| name | sql |
| description | Reference for writing and tuning SQL on tabular sources: SELECT/INSERT/UPDATE/DELETE, INNER/LEFT/RIGHT/FULL/SEMI/ANTI joins, window functions (ROW_NUMBER, RANK, LAG/LEAD, running aggregates), recursive and non-recursive CTEs, EXPLAIN/EXPLAIN ANALYZE, index design, and the three Python access layers (DuckDB embedded analytics over Parquet/CSV, SQLAlchemy core/ORM for multi-dialect modeling, psycopg2 for direct PostgreSQL with cursor control).

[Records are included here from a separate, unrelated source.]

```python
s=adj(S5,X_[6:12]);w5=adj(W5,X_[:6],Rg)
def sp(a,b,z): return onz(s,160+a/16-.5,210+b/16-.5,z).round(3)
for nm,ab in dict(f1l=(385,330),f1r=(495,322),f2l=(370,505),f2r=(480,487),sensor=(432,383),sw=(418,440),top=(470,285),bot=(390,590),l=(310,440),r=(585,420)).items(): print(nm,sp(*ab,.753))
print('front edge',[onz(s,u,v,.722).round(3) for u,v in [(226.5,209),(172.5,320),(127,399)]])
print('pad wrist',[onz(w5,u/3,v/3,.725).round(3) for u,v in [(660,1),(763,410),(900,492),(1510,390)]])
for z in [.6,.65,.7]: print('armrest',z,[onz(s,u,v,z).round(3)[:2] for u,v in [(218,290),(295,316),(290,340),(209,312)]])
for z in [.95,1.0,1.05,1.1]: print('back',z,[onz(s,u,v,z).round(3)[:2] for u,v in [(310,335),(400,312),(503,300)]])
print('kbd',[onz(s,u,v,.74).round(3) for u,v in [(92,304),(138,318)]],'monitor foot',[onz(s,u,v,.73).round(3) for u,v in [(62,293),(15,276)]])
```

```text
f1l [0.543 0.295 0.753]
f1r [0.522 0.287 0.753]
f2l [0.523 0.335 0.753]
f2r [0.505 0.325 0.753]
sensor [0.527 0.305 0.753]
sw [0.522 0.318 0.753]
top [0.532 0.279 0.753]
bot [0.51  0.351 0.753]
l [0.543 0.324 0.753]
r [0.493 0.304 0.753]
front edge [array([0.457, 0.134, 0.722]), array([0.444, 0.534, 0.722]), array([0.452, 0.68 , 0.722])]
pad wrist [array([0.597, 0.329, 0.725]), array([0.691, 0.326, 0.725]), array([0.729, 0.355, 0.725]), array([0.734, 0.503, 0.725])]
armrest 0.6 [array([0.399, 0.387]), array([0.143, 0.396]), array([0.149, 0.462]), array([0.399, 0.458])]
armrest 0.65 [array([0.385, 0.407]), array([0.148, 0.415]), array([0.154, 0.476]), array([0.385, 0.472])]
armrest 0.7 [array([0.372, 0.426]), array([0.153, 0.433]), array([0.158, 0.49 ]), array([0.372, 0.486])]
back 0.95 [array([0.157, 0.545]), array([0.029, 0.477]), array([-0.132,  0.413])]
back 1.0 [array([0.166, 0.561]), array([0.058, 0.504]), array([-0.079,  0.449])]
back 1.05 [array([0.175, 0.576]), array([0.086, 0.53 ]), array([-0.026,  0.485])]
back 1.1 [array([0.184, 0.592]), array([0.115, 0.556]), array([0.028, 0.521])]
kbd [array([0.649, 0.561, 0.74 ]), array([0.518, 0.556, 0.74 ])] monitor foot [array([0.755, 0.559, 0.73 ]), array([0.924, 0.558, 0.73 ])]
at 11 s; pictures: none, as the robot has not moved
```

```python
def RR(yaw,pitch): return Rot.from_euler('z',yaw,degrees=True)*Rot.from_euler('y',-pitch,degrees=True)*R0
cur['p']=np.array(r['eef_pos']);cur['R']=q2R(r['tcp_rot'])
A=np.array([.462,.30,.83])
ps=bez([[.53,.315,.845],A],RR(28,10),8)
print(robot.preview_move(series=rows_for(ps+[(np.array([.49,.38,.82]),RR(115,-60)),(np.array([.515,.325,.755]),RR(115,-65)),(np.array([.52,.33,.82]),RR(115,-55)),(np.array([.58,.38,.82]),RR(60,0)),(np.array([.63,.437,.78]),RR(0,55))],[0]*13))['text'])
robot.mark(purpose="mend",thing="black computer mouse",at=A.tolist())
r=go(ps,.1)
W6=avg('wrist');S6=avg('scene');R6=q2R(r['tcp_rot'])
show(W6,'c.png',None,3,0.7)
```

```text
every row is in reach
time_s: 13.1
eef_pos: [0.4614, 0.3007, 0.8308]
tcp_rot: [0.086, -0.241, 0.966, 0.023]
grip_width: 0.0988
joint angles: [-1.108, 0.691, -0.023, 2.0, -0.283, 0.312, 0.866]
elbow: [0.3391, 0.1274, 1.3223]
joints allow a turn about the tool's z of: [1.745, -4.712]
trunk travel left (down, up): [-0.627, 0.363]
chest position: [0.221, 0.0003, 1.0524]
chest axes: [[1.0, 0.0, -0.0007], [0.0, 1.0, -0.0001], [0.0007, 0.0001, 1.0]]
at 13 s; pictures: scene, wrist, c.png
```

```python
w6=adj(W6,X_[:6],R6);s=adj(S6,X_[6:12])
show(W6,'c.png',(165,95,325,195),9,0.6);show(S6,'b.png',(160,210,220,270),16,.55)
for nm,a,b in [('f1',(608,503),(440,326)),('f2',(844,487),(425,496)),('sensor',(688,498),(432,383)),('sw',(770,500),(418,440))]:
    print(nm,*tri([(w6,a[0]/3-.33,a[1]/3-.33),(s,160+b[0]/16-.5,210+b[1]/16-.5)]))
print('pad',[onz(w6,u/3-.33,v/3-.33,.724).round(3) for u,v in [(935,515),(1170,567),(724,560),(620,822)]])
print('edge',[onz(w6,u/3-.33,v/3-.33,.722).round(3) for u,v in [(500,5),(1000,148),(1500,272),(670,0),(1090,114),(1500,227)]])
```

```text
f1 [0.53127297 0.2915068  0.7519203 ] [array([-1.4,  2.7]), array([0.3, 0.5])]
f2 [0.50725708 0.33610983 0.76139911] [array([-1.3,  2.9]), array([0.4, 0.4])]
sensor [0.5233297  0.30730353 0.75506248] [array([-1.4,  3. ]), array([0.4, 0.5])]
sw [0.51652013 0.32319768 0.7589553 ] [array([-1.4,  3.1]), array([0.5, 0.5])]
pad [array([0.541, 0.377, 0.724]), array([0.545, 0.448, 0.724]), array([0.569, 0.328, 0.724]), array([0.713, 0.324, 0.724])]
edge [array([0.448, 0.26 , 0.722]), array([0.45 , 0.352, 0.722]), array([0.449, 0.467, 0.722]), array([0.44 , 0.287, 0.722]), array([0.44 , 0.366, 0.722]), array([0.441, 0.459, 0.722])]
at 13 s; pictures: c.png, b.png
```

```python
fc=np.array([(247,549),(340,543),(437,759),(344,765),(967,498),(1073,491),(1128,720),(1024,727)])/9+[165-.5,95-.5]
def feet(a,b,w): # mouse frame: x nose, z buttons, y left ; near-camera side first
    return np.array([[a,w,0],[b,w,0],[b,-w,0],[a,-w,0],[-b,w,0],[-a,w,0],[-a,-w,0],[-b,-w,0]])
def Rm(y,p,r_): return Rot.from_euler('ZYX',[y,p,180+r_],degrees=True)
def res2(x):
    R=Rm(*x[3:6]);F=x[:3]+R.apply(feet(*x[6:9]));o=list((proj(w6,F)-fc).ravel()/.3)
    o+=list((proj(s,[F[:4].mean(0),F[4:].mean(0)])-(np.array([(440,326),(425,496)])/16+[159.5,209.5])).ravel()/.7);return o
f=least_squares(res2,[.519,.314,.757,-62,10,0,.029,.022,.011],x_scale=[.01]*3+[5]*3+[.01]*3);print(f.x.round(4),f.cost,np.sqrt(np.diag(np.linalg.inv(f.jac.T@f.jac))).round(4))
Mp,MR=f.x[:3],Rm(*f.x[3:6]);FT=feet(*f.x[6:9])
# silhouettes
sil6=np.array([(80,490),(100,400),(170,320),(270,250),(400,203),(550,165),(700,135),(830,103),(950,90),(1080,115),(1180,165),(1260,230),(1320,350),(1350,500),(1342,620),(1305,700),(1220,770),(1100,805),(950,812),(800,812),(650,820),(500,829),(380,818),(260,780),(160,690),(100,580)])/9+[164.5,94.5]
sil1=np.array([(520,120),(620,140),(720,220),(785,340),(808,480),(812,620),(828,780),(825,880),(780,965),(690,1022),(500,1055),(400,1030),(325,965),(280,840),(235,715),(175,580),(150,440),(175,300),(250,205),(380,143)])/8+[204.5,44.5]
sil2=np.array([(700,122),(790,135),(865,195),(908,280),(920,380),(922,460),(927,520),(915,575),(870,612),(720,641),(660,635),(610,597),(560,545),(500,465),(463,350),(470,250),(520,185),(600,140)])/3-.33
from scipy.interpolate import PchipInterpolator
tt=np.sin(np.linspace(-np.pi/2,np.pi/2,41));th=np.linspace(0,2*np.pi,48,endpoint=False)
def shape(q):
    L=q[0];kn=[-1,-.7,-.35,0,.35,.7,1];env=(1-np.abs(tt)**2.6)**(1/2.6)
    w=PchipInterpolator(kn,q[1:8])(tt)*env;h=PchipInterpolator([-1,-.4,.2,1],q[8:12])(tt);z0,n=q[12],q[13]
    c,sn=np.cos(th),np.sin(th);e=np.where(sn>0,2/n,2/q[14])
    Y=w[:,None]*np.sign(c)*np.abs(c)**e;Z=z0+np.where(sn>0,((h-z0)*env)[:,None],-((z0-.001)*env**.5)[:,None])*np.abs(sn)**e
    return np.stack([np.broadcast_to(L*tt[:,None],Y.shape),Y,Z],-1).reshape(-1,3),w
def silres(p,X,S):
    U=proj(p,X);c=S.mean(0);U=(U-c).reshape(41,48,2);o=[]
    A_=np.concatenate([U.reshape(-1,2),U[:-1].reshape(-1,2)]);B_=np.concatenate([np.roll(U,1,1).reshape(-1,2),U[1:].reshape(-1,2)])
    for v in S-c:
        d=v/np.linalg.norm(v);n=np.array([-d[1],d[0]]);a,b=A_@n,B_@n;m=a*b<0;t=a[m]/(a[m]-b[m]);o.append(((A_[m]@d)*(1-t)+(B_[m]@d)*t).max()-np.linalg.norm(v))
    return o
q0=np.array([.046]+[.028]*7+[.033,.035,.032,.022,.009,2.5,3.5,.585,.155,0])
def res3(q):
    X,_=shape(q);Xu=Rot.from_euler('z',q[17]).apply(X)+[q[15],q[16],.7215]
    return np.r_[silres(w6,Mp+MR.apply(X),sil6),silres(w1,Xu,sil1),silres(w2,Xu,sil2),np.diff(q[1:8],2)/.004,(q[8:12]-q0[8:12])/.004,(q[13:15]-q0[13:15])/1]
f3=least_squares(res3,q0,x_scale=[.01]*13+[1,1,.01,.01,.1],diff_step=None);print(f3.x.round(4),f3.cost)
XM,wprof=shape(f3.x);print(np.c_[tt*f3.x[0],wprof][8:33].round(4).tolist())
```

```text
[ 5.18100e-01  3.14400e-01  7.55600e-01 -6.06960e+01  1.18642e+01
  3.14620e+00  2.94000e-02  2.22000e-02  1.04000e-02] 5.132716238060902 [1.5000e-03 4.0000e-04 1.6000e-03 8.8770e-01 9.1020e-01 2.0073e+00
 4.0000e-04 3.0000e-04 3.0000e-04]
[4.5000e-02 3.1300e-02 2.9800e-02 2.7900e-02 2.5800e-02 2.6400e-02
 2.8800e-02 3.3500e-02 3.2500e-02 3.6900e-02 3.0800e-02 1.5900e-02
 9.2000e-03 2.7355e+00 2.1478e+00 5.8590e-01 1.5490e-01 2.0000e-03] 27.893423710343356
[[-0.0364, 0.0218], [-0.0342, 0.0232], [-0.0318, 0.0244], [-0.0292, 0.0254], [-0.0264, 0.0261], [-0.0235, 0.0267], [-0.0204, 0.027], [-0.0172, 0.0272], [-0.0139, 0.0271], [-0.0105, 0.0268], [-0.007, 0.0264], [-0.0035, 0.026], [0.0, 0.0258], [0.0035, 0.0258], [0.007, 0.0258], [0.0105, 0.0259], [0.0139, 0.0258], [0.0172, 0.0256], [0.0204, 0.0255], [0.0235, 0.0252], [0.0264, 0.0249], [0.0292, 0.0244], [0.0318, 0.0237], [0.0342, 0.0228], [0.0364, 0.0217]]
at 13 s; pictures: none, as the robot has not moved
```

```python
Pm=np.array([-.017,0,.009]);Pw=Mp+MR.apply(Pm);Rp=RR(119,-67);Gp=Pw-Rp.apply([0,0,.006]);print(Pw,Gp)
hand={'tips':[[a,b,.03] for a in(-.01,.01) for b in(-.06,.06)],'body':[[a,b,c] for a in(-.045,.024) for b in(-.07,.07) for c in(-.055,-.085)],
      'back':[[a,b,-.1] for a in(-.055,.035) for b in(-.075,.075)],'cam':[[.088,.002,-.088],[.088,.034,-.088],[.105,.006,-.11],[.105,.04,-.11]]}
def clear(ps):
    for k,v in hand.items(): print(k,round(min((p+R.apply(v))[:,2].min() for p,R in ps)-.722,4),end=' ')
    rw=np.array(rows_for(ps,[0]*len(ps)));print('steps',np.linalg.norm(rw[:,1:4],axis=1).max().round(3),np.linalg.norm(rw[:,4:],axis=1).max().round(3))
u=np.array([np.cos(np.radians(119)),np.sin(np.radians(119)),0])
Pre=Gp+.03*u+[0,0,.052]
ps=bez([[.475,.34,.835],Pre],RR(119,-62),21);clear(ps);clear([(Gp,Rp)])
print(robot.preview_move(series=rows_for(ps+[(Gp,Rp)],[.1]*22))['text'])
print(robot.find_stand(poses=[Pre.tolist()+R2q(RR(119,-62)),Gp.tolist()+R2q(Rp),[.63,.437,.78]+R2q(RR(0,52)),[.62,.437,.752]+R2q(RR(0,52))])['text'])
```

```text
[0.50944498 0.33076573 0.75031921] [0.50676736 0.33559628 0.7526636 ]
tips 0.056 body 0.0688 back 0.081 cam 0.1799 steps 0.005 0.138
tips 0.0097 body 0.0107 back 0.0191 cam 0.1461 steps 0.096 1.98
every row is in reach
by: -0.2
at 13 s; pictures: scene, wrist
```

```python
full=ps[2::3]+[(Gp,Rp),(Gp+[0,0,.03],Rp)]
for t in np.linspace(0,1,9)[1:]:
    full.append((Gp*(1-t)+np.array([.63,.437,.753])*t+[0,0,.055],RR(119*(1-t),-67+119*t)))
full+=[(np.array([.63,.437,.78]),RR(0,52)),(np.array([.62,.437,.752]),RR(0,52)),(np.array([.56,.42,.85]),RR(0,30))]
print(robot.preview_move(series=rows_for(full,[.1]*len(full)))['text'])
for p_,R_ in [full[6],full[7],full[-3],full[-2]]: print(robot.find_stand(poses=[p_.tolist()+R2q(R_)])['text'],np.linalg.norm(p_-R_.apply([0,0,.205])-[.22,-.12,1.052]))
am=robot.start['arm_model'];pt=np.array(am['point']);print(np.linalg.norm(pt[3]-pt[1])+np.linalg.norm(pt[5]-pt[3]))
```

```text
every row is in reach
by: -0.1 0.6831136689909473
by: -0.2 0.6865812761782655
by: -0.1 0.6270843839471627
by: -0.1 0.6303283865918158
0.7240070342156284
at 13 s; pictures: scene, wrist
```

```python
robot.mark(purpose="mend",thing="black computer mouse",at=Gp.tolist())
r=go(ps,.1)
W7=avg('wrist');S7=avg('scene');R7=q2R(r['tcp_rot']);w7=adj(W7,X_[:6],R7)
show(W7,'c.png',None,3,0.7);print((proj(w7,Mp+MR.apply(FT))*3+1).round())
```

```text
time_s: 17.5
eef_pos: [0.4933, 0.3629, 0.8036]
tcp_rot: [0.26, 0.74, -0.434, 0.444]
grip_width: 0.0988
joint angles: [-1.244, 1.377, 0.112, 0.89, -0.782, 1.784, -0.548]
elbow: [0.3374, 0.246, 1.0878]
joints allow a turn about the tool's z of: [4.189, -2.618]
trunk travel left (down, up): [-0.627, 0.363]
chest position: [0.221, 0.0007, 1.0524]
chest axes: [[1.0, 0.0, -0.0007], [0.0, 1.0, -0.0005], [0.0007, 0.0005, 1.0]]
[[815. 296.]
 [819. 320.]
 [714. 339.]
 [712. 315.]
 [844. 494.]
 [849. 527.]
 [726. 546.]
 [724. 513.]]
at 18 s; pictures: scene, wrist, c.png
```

Includes worked feature-extraction and slow-query-diagnosis examples. |
| metadata | {"dependencies":["duckdb","sqlalchemy","psycopg2-binary"]} |
SQL Reference
Three steps: identify the question shape, pick the SQL technique
(Section 1), pick the access library (Section 3). Optimization is
mechanical once you have a plan (Section 2).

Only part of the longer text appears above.